The study entitled “Human vs AI” is a study that, in Lucas Bereice, Rohin Shahi, Martin Harry Turpin, Anya Laguna Turpin, Sean Sprockett, Sean Sprockett, Nathaniel Barr, Alexander Christensen & Paul Seri’s Certified Research Diary for Art Research Day ‘again’s Again’ for the again for the again for the again for for for for for for for for for for for for for for for for for for for be for aaa, as their beliefs about whether humans prefer to create and why they are about the amount of effort that has led to an increase in artwork. ”
Limited range
It also leads to specific homogenization of art. You might argue that at least in the mainstream, it already happens in human art. However, if all art is created using AI, it limits the scope of the art, all of which are copies of copies of copies that have no room for change. It becomes a closed loop, a simulation of self-replication of human experience.
But perhaps the biggest argument for AI art doesn’t even concern AI art itself. It’s about the AI art generator’s claims as an artist. In his paper, Ernst said, “It’s not that art is not good, creative, nor creative. It can be very good. But the process is more art than the final product. The images that can be produced now are imitations of what people can make.
This paper is also consistent with what this study published in the Cognitive Research Journal. It turns out that people prefer art created by humans rather than art created by AI. “This preference was particularly evident in the standards that conveyed the deeper meaning of art (e.g., richness, values). On a more sensory level, the differences between the art of human and AI labels were much more modest, but still, a significant difference was observed.” “In conclusion, people tend to perceive art as reflecting human-specific experiences, but creator labels appear to mediate the ability to derive deeper evaluations from art. Therefore, according to human evaluators, creative products like art can be achieved by non-human AI models, but only to a limited extent, protect valued antropocentrism.”

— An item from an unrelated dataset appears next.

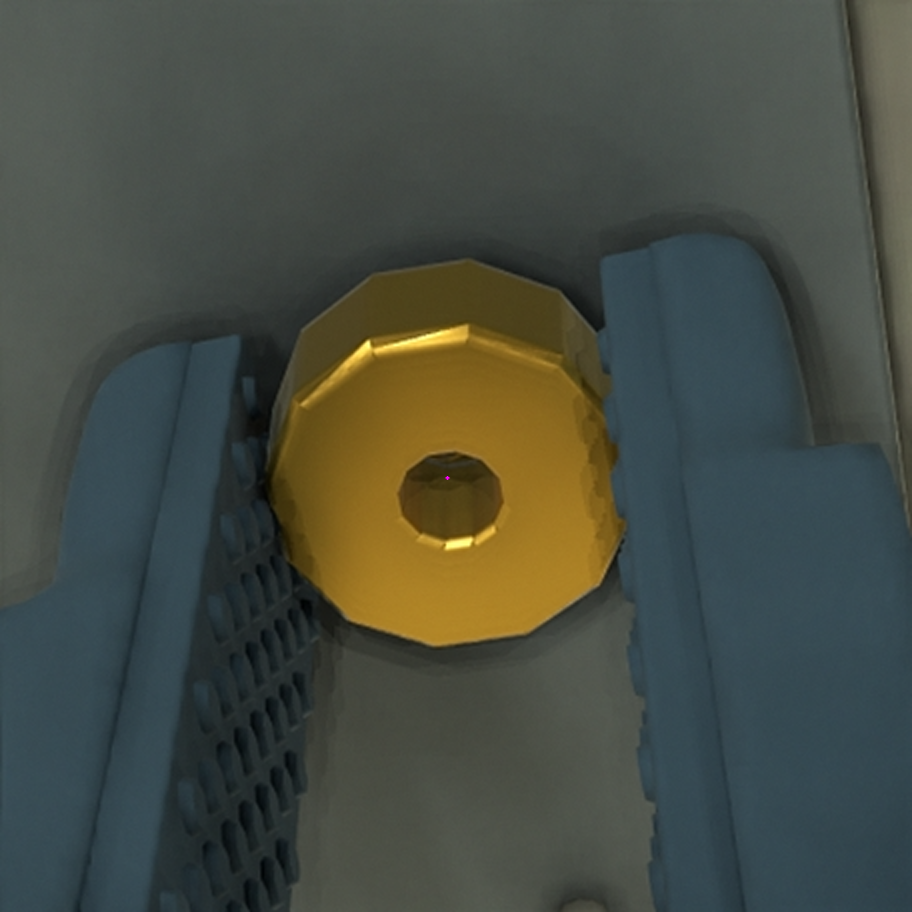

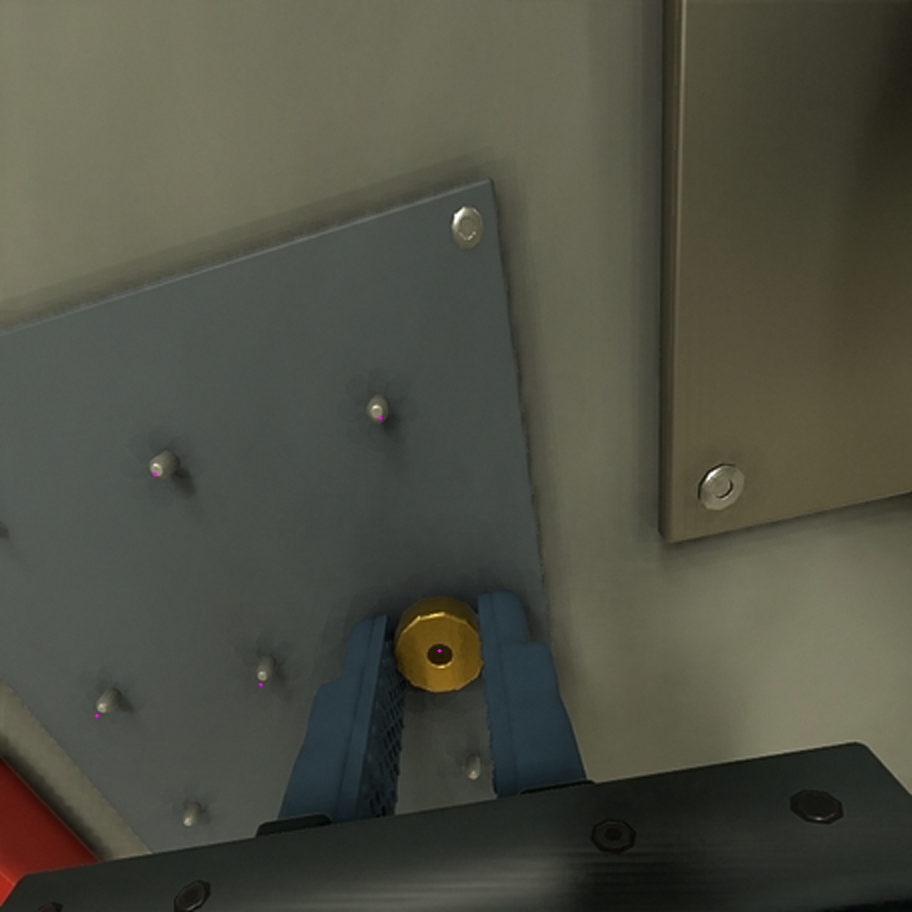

Therefore, this issue is not merely an AI-generated art presence, but rather a generator’s claim as an artist (or filmmaker). As Ernst says, such generations may have a place, but not an exhibition or a film festival. So, using AI to generate Ghibria butter won’t become Ghibli. And no one will become a filmmaker to generate AI films. Just like wearing glasses will not become your property (the boring APE NFT currently has over 5,000 owners).
I conclude by repeating the fact that art is fundamental to human experience and existence. When I become an artist by generating automated art copies, I become a wrestler by playing WWE 2K25. Also, lip syncing to Tiktok songs will not become a singer.
The artist’s label comes from a pain and eco-friendly creative process informed by emotions and experiences. Art becomes meaningless if you have no experience with human or cultural things.